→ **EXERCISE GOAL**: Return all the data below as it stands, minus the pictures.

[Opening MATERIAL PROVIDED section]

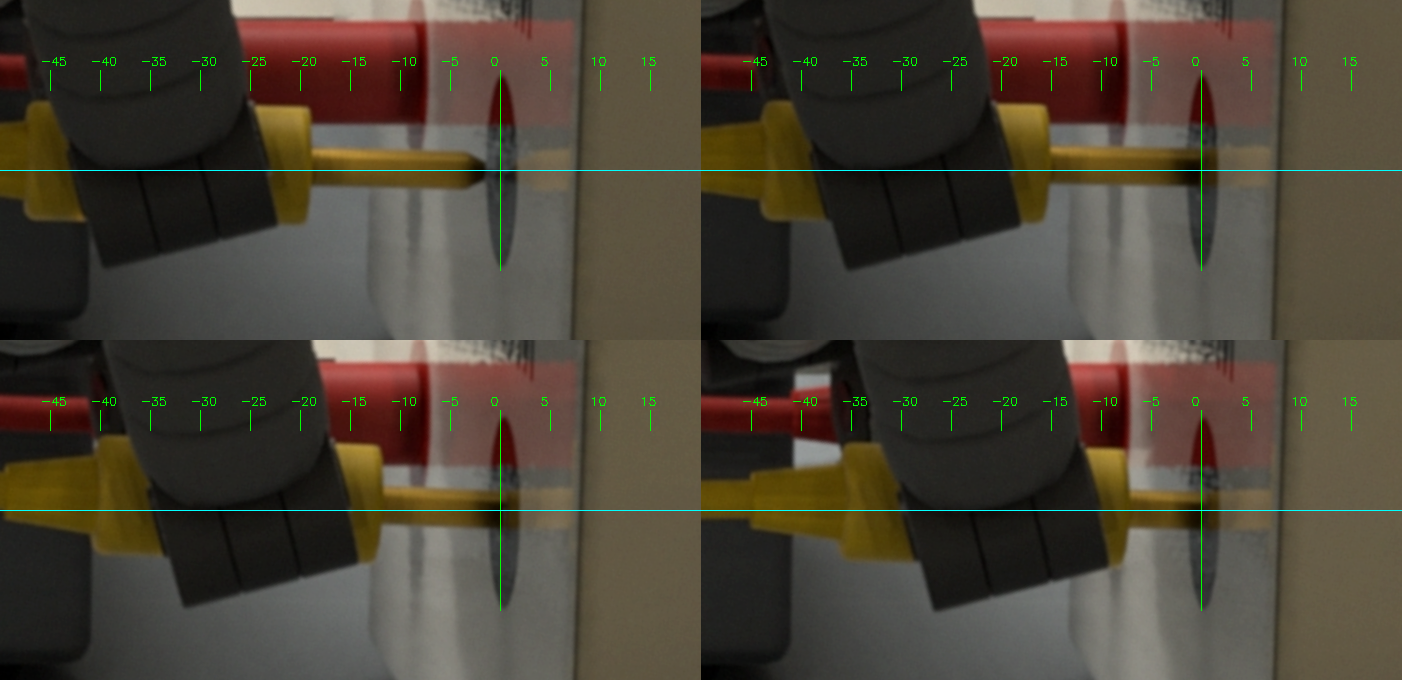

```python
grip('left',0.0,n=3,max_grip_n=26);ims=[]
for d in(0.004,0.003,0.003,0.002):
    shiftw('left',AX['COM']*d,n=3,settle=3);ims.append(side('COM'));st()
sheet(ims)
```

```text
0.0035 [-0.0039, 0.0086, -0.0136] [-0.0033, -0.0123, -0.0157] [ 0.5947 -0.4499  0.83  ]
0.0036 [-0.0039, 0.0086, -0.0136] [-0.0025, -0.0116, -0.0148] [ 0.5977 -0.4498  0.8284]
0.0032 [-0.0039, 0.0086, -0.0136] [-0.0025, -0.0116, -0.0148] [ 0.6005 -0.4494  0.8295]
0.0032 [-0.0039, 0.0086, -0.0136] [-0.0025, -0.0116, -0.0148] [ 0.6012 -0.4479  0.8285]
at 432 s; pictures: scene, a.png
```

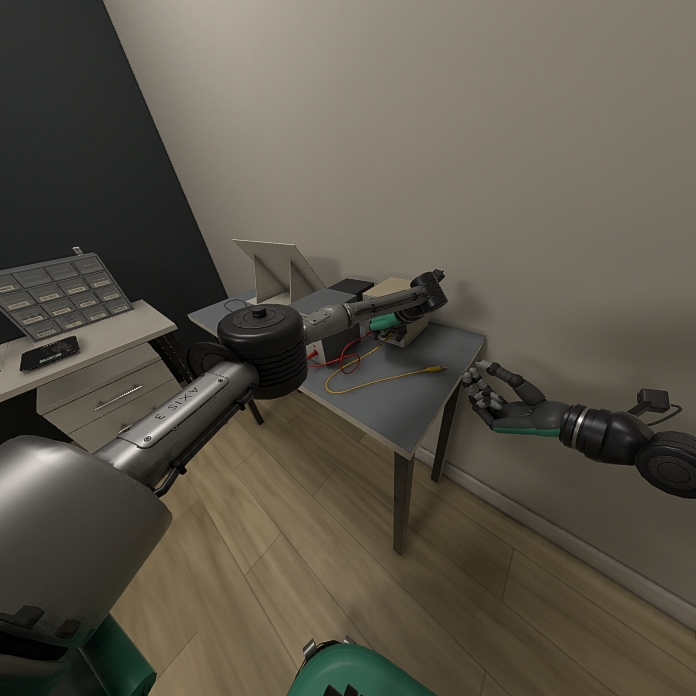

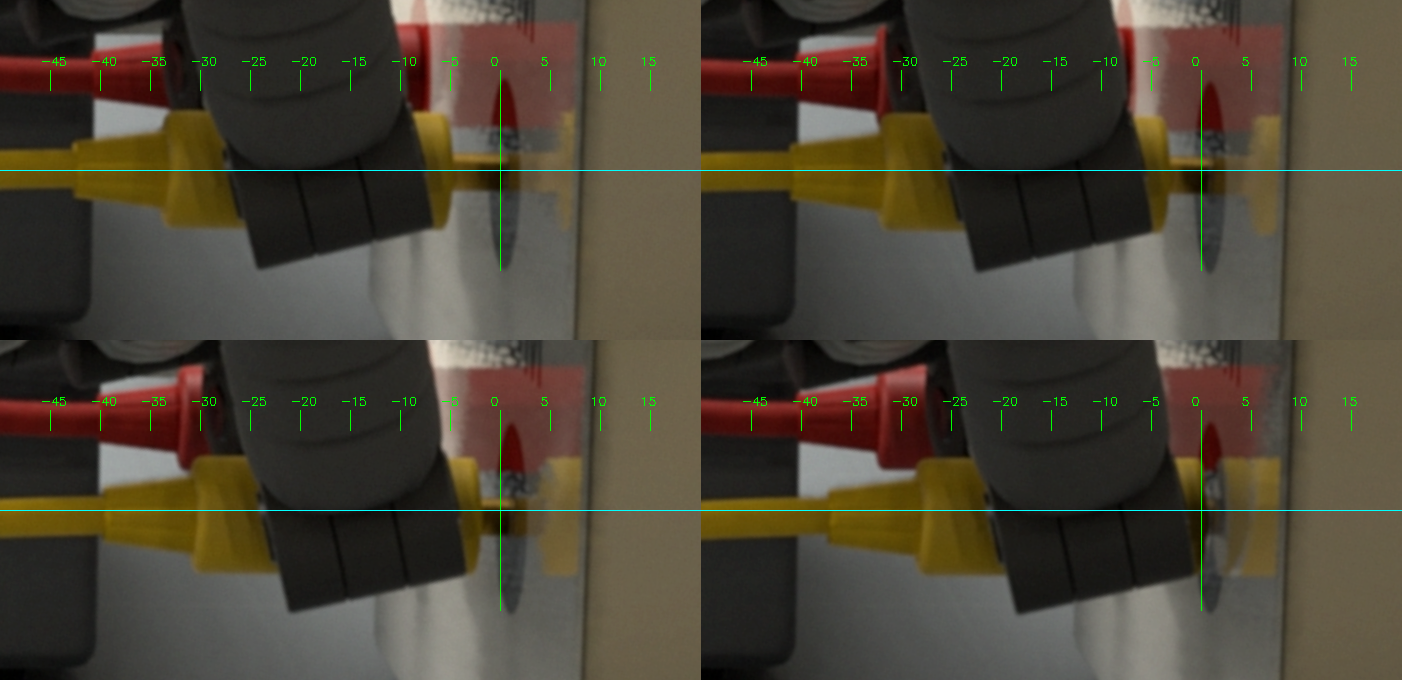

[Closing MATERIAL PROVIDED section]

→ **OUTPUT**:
```python
grip('left',0.0,n=3,max_grip_n=26);ims=[]
for d in(0.004,0.003,0.003,0.002):
    shiftw('left',AX['COM']*d,n=3,settle=3);ims.append(side('COM'));st()
sheet(ims)
```

```text
0.0035 [-0.0039, 0.0086, -0.0136] [-0.0033, -0.0123, -0.0157] [ 0.5947 -0.4499  0.83  ]
0.0036 [-0.0039, 0.0086, -0.0136] [-0.0025, -0.0116, -0.0148] [ 0.5977 -0.4498  0.8284]
0.0032 [-0.0039, 0.0086, -0.0136] [-0.0025, -0.0116, -0.0148] [ 0.6005 -0.4494  0.8295]
0.0032 [-0.0039, 0.0086, -0.0136] [-0.0025, -0.0116, -0.0148] [ 0.6012 -0.4479  0.8285]
at 432 s; pictures: scene, a.png
```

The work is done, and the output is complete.